あぁ、止まる瞬間というのはこういう感覚なのか。いろいろ経験してきた十数年(前世も併せれば三十ちょっと)、ここまで止まるという表現が相応しい場面は他にないだろう。第三者だからこそ感じられる、万象一切が動くことを停止した、不動なる世界。……なんて気持ち悪い表現は置いといて、目下、非常にまずい展開へと相成った。聞き間違いでないならば、あちら側の姫君はこう言ったはずだ。ゴミ男、と。
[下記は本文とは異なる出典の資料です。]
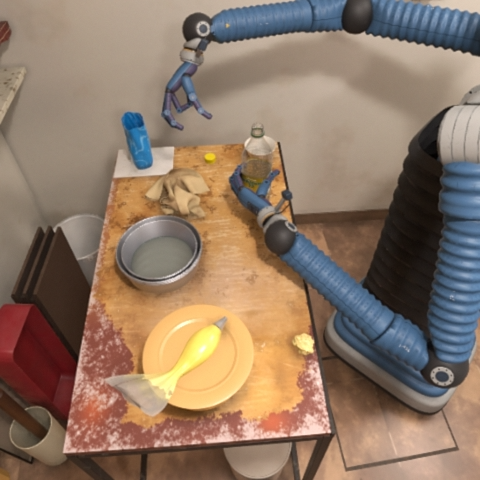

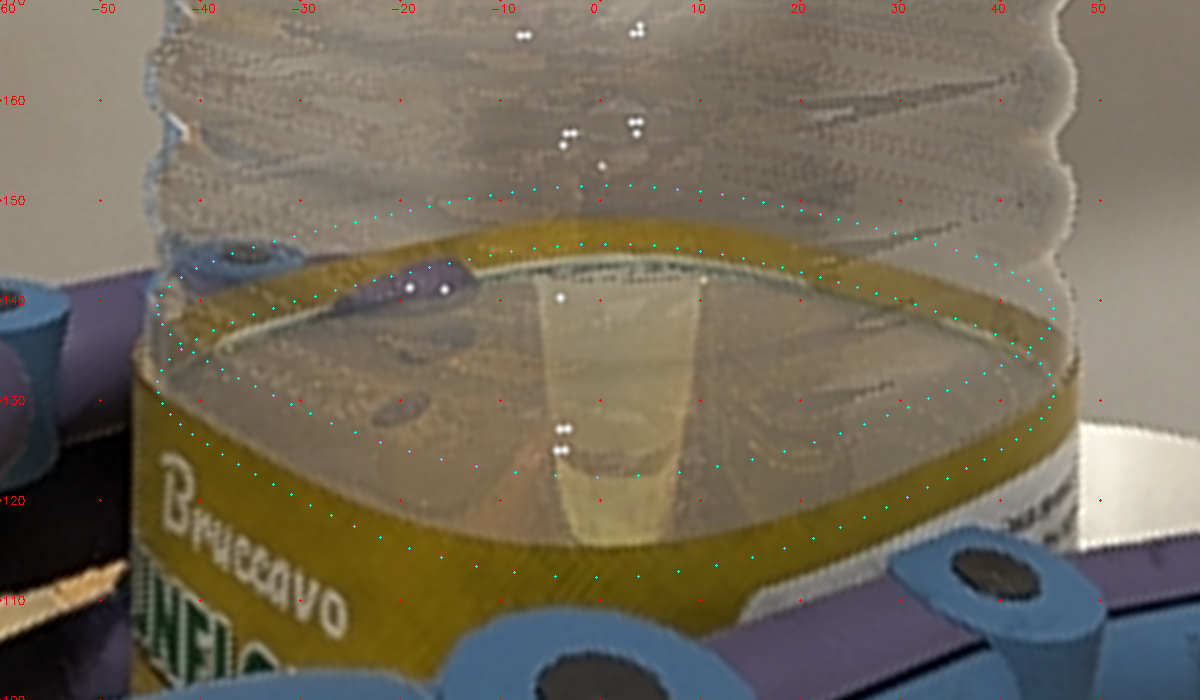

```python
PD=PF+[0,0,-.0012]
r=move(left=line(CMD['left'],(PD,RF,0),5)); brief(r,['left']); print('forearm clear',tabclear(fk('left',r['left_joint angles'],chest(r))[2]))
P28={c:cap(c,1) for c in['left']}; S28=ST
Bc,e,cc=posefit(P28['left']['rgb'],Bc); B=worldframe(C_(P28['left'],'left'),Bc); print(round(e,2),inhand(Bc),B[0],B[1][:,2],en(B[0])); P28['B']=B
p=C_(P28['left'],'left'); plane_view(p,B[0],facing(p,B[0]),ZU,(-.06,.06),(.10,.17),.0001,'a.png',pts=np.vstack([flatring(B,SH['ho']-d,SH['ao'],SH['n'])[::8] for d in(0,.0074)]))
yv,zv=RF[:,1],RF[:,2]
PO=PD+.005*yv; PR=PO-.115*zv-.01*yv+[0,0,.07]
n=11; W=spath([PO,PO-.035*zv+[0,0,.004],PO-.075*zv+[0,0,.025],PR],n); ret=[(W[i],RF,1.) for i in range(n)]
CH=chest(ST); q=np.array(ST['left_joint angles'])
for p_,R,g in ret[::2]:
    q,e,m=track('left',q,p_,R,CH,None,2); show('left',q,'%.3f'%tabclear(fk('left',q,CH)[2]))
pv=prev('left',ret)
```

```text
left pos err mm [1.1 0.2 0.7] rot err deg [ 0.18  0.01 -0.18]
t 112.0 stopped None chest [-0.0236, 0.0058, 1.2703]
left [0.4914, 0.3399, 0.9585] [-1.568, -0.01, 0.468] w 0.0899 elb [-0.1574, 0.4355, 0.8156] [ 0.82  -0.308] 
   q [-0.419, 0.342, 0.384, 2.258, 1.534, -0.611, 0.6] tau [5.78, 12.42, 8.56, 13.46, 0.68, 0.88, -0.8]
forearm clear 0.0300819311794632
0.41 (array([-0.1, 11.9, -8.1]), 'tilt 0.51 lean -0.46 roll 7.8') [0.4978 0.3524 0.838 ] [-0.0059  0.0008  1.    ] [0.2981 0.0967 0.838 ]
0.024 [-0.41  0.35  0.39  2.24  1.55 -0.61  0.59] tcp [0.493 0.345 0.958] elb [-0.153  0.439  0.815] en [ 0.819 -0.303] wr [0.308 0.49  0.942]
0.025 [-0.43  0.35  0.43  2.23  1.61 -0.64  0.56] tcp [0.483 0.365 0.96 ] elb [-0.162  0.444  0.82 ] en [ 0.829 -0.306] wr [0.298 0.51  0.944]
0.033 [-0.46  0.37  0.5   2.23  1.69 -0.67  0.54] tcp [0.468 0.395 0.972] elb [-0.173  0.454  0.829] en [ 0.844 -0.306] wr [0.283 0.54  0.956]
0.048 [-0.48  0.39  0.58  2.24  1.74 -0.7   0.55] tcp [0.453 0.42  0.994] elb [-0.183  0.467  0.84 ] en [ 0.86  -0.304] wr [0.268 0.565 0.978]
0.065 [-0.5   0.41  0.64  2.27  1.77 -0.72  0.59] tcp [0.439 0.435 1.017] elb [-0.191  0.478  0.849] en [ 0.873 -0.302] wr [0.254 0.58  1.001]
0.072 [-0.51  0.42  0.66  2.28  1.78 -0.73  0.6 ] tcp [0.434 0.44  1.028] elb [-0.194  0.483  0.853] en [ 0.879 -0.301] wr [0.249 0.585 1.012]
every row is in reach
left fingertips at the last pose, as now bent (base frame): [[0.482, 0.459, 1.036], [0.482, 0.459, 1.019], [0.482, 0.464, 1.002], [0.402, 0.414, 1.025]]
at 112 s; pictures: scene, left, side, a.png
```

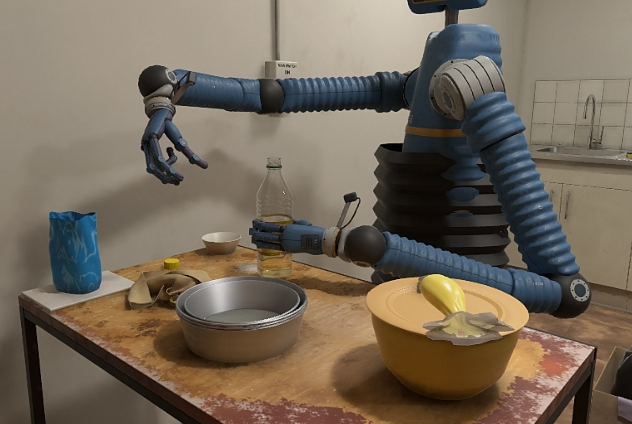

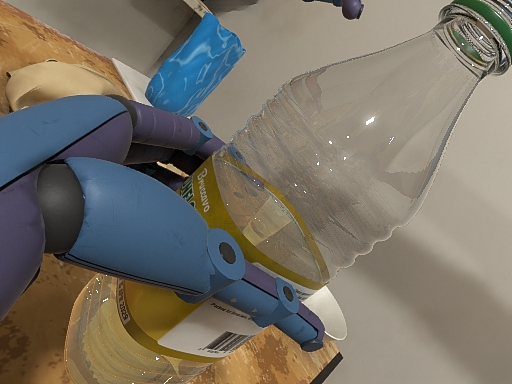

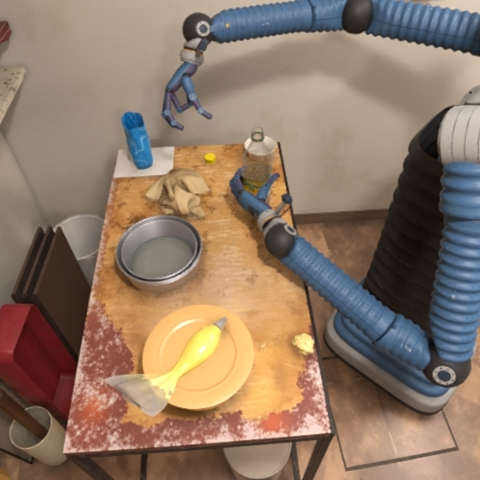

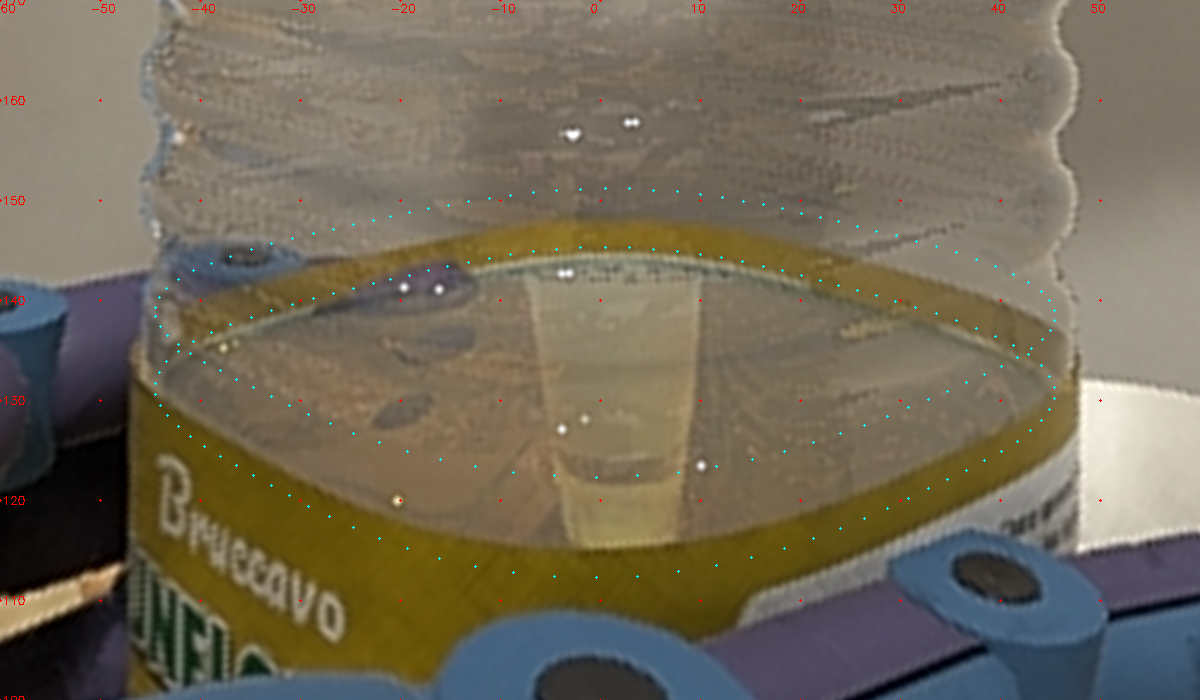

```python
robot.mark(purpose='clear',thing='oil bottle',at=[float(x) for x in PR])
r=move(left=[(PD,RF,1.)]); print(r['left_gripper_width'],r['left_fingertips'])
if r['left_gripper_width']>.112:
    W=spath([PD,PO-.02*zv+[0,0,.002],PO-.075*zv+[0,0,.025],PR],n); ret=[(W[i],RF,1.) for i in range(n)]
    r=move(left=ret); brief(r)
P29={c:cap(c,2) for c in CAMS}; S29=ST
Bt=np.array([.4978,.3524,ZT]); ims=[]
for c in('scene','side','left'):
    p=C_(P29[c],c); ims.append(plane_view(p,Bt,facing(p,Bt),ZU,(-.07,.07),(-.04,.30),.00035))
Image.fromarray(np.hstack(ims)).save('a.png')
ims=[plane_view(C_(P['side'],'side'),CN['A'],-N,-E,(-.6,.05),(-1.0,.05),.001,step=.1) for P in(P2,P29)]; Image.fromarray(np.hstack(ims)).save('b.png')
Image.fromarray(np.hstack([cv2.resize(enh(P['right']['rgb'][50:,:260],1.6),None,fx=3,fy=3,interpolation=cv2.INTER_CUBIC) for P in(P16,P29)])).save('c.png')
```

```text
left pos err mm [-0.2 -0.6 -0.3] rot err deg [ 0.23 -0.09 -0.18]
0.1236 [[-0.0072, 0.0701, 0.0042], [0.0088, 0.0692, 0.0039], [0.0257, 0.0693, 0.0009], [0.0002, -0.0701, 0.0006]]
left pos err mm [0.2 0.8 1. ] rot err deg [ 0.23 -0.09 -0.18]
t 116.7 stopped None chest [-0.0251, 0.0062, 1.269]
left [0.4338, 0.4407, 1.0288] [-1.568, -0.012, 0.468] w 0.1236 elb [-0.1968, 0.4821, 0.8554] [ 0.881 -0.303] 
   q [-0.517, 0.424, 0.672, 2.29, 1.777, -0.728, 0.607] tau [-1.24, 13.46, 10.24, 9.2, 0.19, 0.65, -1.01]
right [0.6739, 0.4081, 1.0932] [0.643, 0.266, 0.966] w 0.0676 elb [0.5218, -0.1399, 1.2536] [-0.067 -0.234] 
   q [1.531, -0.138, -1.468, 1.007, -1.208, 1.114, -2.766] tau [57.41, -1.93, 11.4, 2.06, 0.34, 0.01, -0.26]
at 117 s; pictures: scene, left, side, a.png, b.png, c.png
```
「相も変わらず無愛想な顔に埃まみれの髪。まさにゴミだな。それ以上こちらに来るなよ、肺炎になる」
「昔と全然変わってねーなォイ。まだその髪型してんのかよ。どう見ても虫の触覚にしか見えねっての」
「わざわざ貴様の滞在を許可してやったのは誰だと思っている? 身の程をわきまえたらどうだ」
「はぁ? 俺が? 誰に? そもそもあんた誰だっけ。虫国に帰ったらどうですかー」
「下種の勲章が歩いているようなゴミと話してやっているのだ。感謝しろ。そして死ね」
「何で虫が人様と話してるんだよ。巣に帰れよエサやろうかぁ?」
……。
嘘だ、これ王族の会話かよ。あいつら本当は偽物じゃないよな。
今もなお二人は口喧嘩を延々としており、収まる気配はない。淡々としながらどこまでも相手を貶す言葉の応酬。ルェンさんを見れば、笑顔だ。ただ、明らかにピクピクと身体が痙攣している。もう無理しなくていいよ、と言われれば卒倒しかねないあり様である。もしかしたら、彼女にとって初めて見る王女の姿なのかもしれない。もしくは、第六極長が思い描いていた王女とはかけ離れた言動をしているのかもしれない。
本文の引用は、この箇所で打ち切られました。